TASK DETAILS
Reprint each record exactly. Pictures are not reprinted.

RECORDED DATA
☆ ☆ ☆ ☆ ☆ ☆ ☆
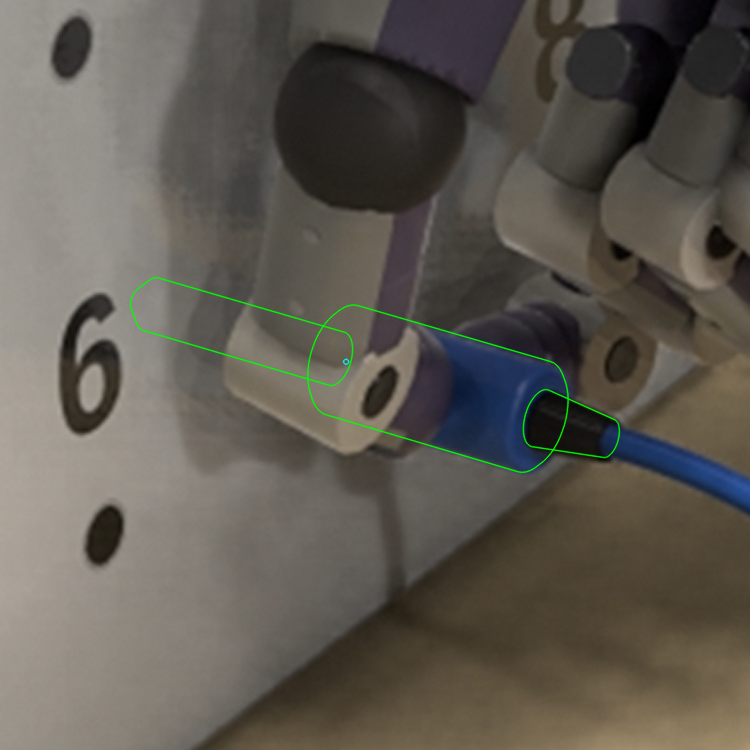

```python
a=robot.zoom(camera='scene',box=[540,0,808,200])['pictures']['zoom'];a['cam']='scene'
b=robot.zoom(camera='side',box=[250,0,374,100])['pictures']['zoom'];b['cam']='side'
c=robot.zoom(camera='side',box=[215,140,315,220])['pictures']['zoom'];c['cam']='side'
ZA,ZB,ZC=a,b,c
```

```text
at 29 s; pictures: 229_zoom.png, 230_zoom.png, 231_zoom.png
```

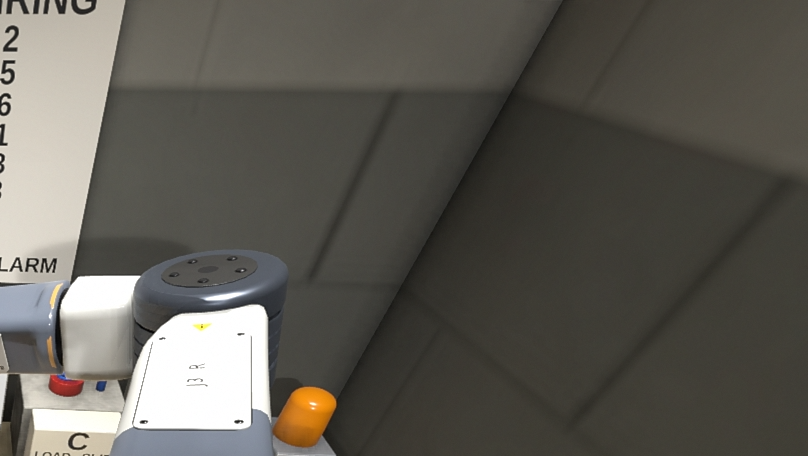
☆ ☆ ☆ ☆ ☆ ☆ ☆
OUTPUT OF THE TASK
```python
a=robot.zoom(camera='scene',box=[540,0,808,200])['pictures']['zoom'];a['cam']='scene'
b=robot.zoom(camera='side',box=[250,0,374,100])['pictures']['zoom'];b['cam']='side'
c=robot.zoom(camera='side',box=[215,140,315,220])['pictures']['zoom'];c['cam']='side'
ZA,ZB,ZC=a,b,c
```

```text
at 29 s; pictures: 229_zoom.png, 230_zoom.png, 231_zoom.png
```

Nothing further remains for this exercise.